Una oportunidad para ser más humanos y sensibles al sufrimiento de los demás valorando lo realmente importante. Escuché que un hombre muy rico se infectó del coronavirus y murió en un hospital ahogándose y en soledad. Su hija decía que teniendo tanto dinero murió pidiendo lo que se nos da gratis: el aire, sin acordarse de las riquezas que dejó en casa. Y, además, siendo poderoso y aclamado por muchos, seguro que echó de menos lo que también recibimos gratis: la compañía de un ser querido.
Estamos ante una oportunidad que podemos perder o ganar. Oportunidad de ser más humanos y solidarios, pues si el edificio se tambalea afecta a todos los que viven en él.
Todo lo que puede enseñar esta crisis a la humanidad nos lo enseña también a la vida consagrada. Yo lo centraría fundamentalmente en tres puntos:
Buscar nuestra llave donde se encuentra, en nuestra propia casa. Solo la soledad y el silencio orante nos la mostrarán. ¡Ay de nosotros si solo buscamos donde hay más luz!

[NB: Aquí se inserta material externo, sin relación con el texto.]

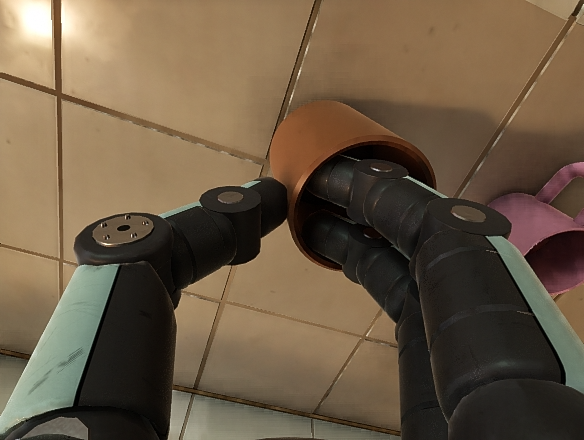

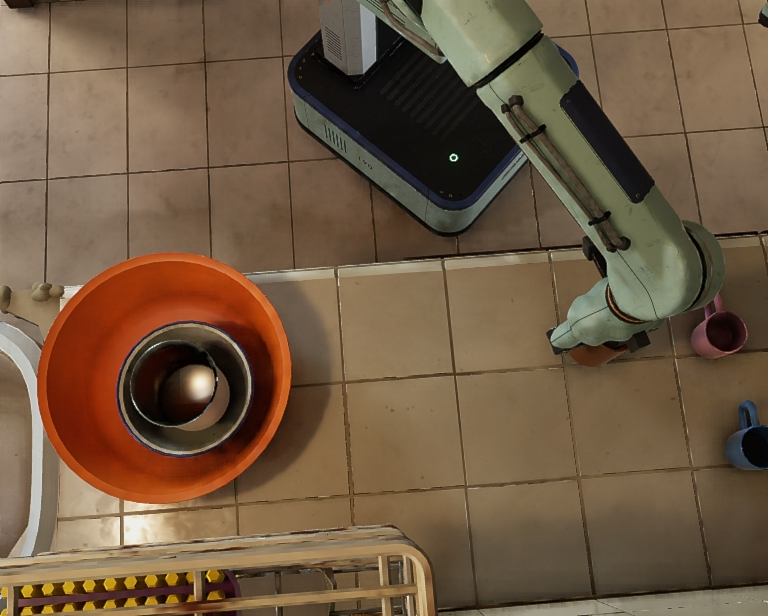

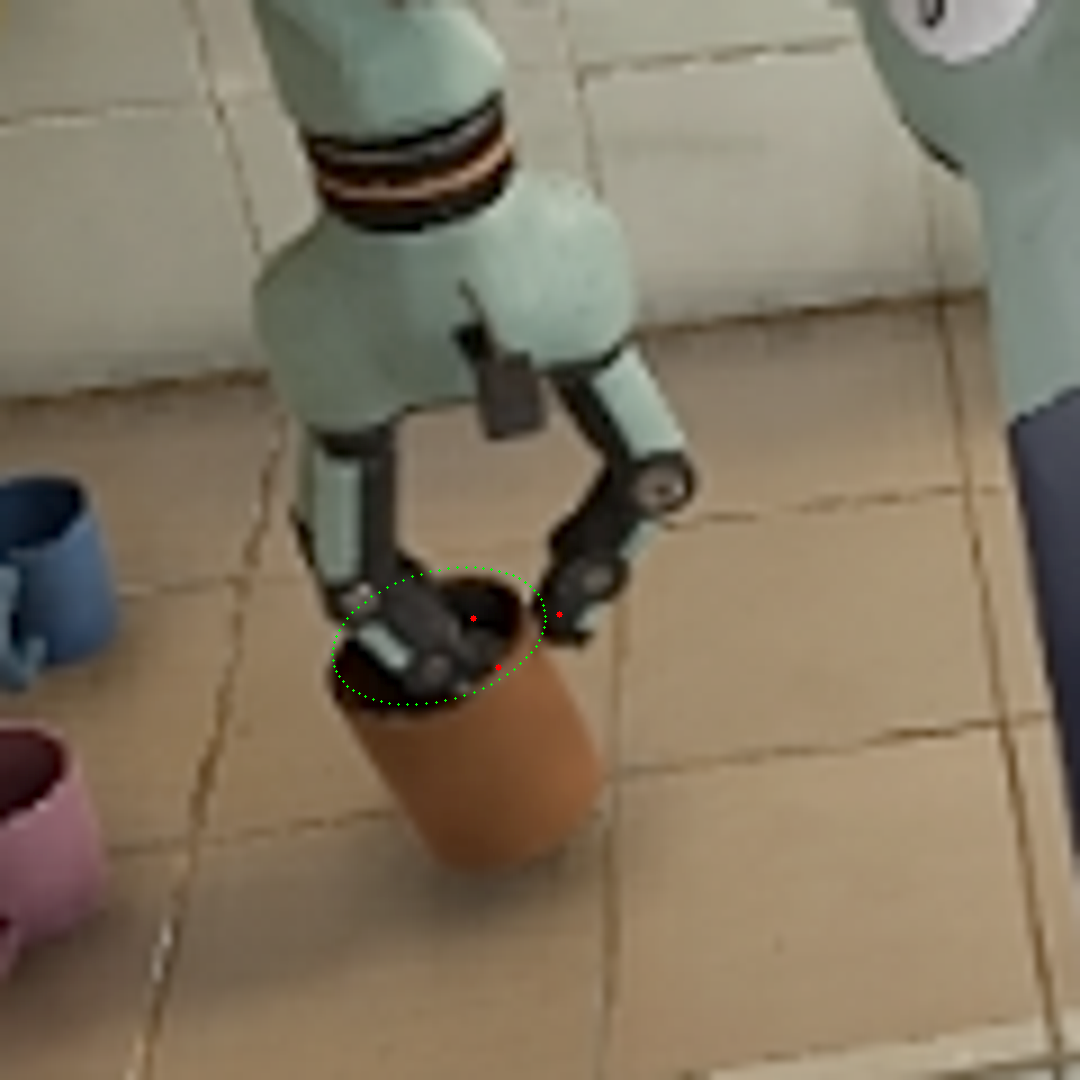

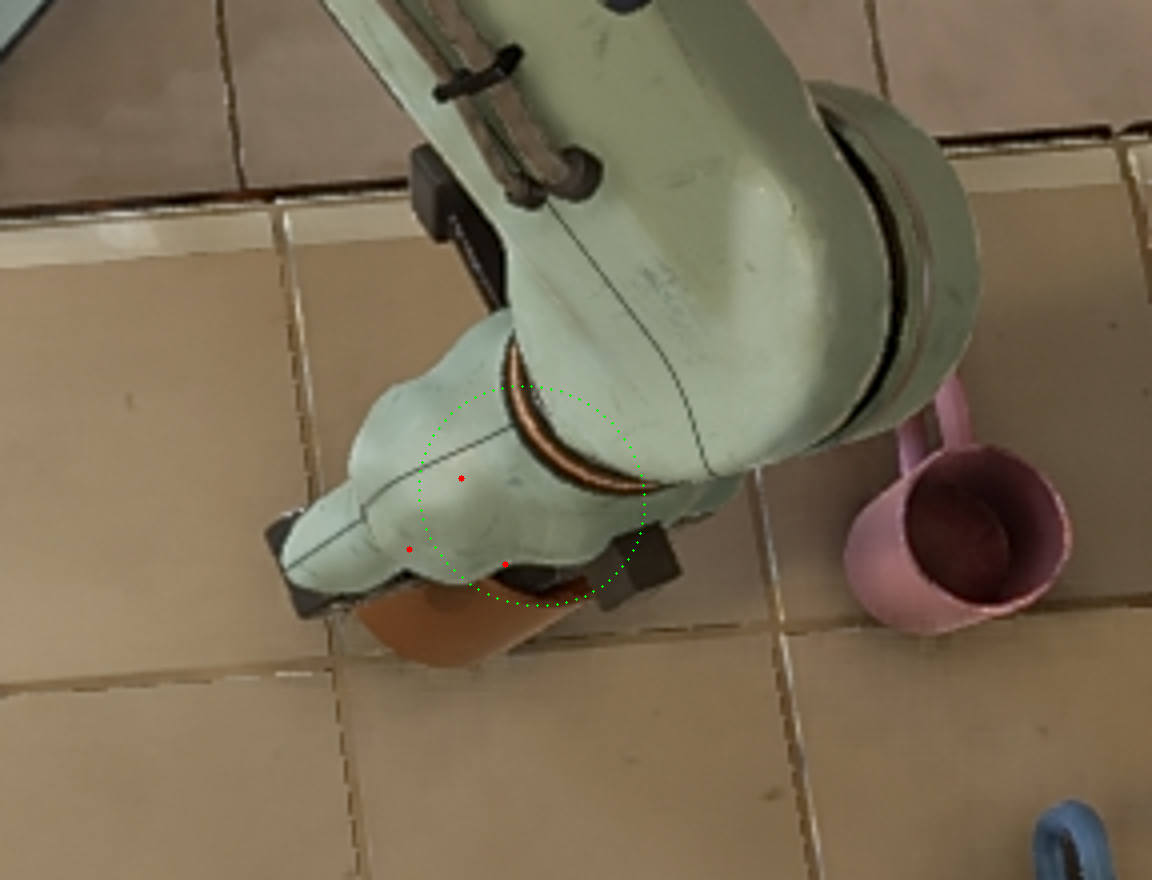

Revitalizar la vida comunitaria que nos hace más humanos. Ella nos muestra lo que somos y nos reta a superarnos para conocer el amor. ¡Ay de nosotros si nos apartamos para no ser molestados!
Compartir lo que somos y lo que tenemos, lo que nos hará más libres y solidarios. Romper con la engañosa idea de considerar virtud el conservar un patrimonio material que creció según crecían los Institutos para su labor social o apostólica. Si nosotros decrecemos, ¿para qué lo queremos? Toda gran mentira se sustenta en una pequeña verdad. Mantengamos lo verdaderamente útil y compartamos lo demás, pues la tentación de no hacerlo para asegurarnos un futuro incierto es muy real. Tiempo vamos a tener para aprender esta lección.